Has a mailbox ever talked to you before? This summer, a giant purple talking Yahoo! mailbox struck up conversations with passersby on 9th Street and 8th Avenue in Park Slope, Brooklyn, on June 2, and on Stuyvesant Street, in Manhattan, on June 3. I was embedded during the latter, hidden in a surveillance van with the Yahoo! experiential team and New York City-based handling agency e2 Marketing, and watching on monitors as consumers were captured talking to the mailbox on a camera planted inside.

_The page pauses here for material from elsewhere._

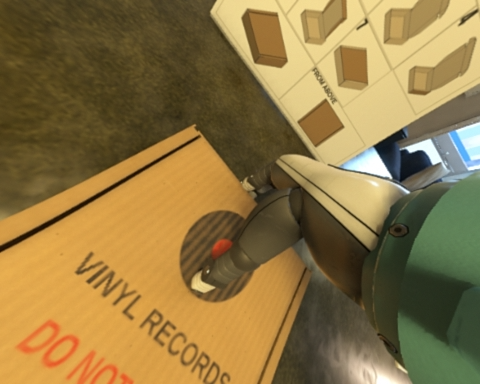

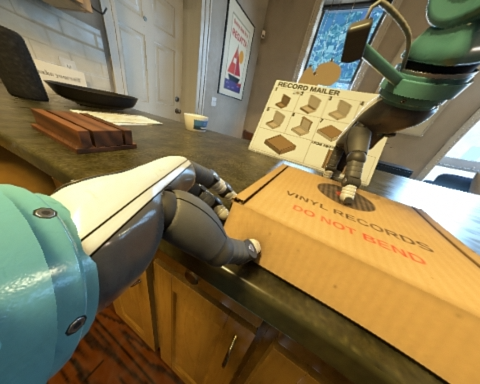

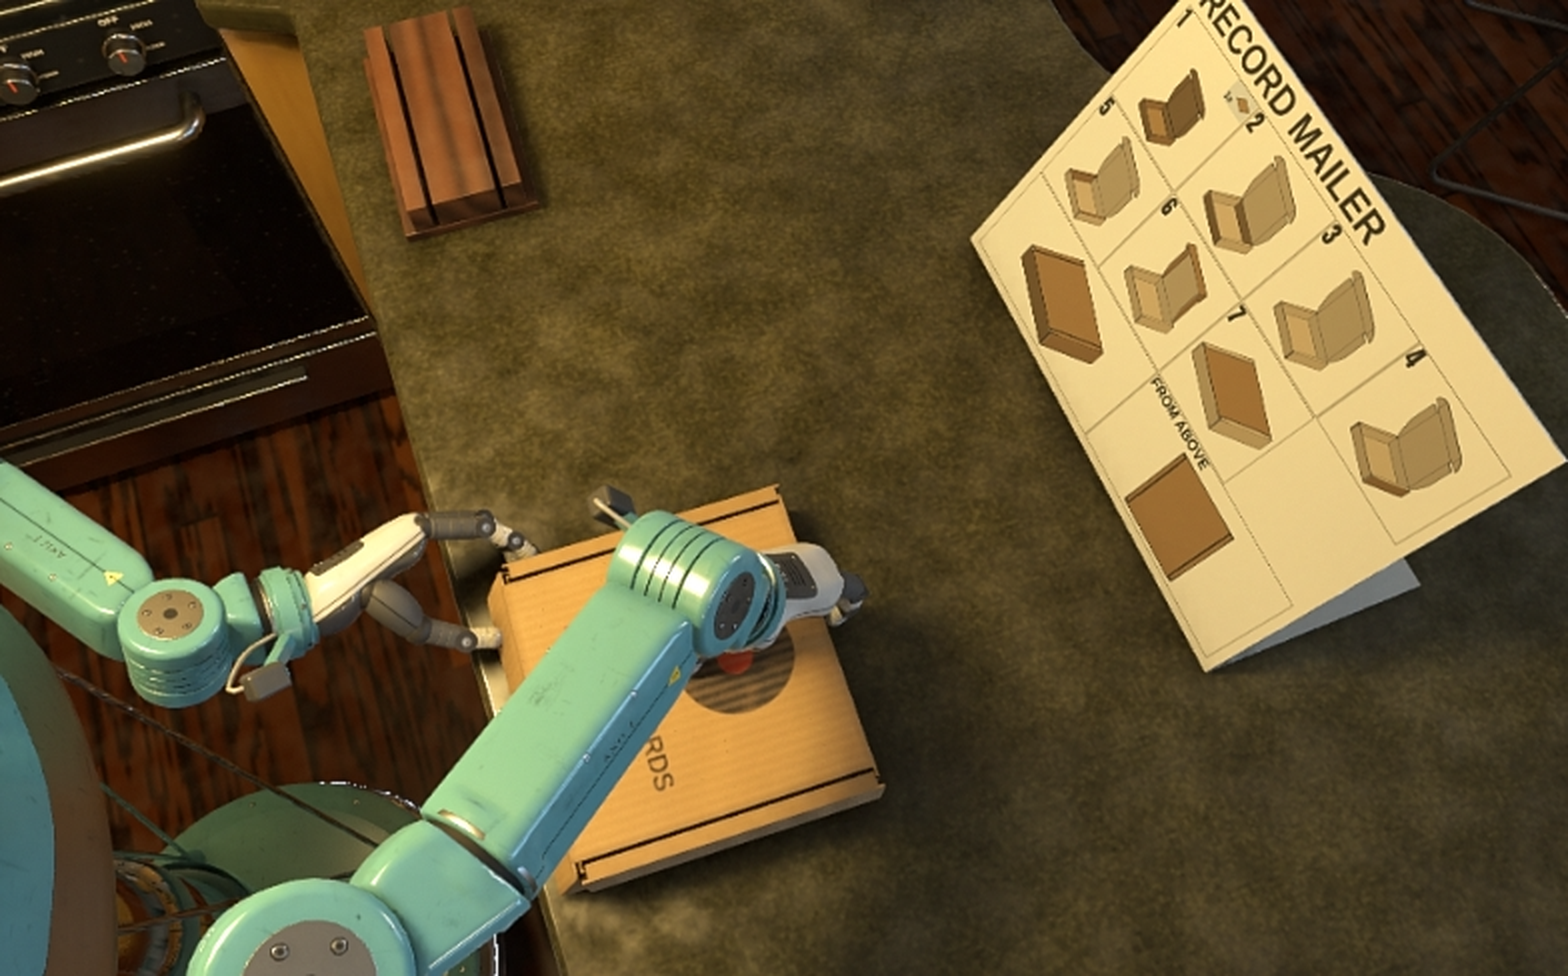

The stunt promoted the brand’s updated version of Yahoo! Mail, a service meant to connect users in a more personal way through enhanced features like photo sharing and improved spam protection. The talking mailbox was “staffed” by comedian Ryan McDonough, who joked with consumers and kept them around to say and do all sorts of crazy things. He was inside a second surveillance van parked nearby where he watched people’s reactions on a monitor, and then the brand and agency team prompted a staffer inside the box to push out oversized white and purple branded envelopes with a gift inside, while the comedian announced “I have a special Yahoo! Mail delivery for you.”
Giveaway items were matched to each person’s interests and included iPads, Yankee tickets, Starbucks cards and doggy treats. When the staffer inside the mailbox needed a break (it was hot in there), I stepped in. Inside, there were envelopes organized by sections with different color post-it notes on them (yellow, for example, was for consumers with dogs), which helped to keep the process seamless. The crew gave me a pep talk and equipped me with an ear and mouthpiece to communicate with the teams inside the surveillance vans.

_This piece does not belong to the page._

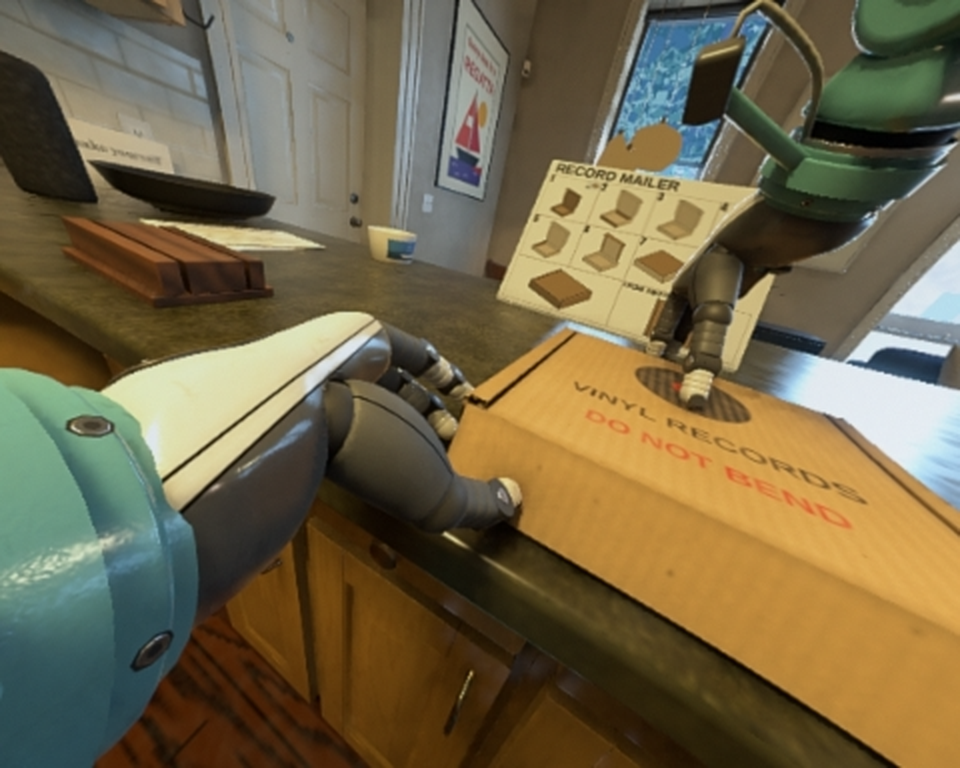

I took a moment to study the post-its and get comfortable with the camera set up inside the mailbox that served as the window to the sidewalk, and then I was ready. The crew latched up the mailbox door and it was show time! Consumers gathered around the mailbox as McDonough lured them over with his witty reparte. Then I was prompted to spit out a giant envelope without anyone seeing my hand. “The mailbox has a hand,” a consumer indignantly yelled. I quickly pulled back my hand and kept the slot tightly shut as the crowd tried to peek inside it. Close call!
Needless to say, I was glad when my brief shift was over. The crew seemed glad, too. Some things are best left up to the pros. Here are three more lessons learned while trying to keep the mystery alive from inside a street program heavy on the element of surprise:
Be quick on your feet. When one consumer tested the mailbox by asking for the local post office’s address, the crew did a rapid search, informed the comedian and he quickly answered the man. He walked away impressed.
Hold back the good stuff. Yahoo! and e2 decided to leave the big-ticket items, like iPads and iPods for later in the day. This prevented them from getting the word out too early, which would have diluted the stunt’s authenticity. Once folks got wind of the iPads they rushed over to purposely engage with the mailbox to get the big gift. But the crew was on to imposters and usually handed them a giant lollipop instead. Sweet!
Get the necessary permits. Because the crew was monitoring and instructing from across the street, it was critical to have a clear view of the mailbox. They obtained parking permits so that people wouldn’t block their view by parking their vehicles in front of the mailbox.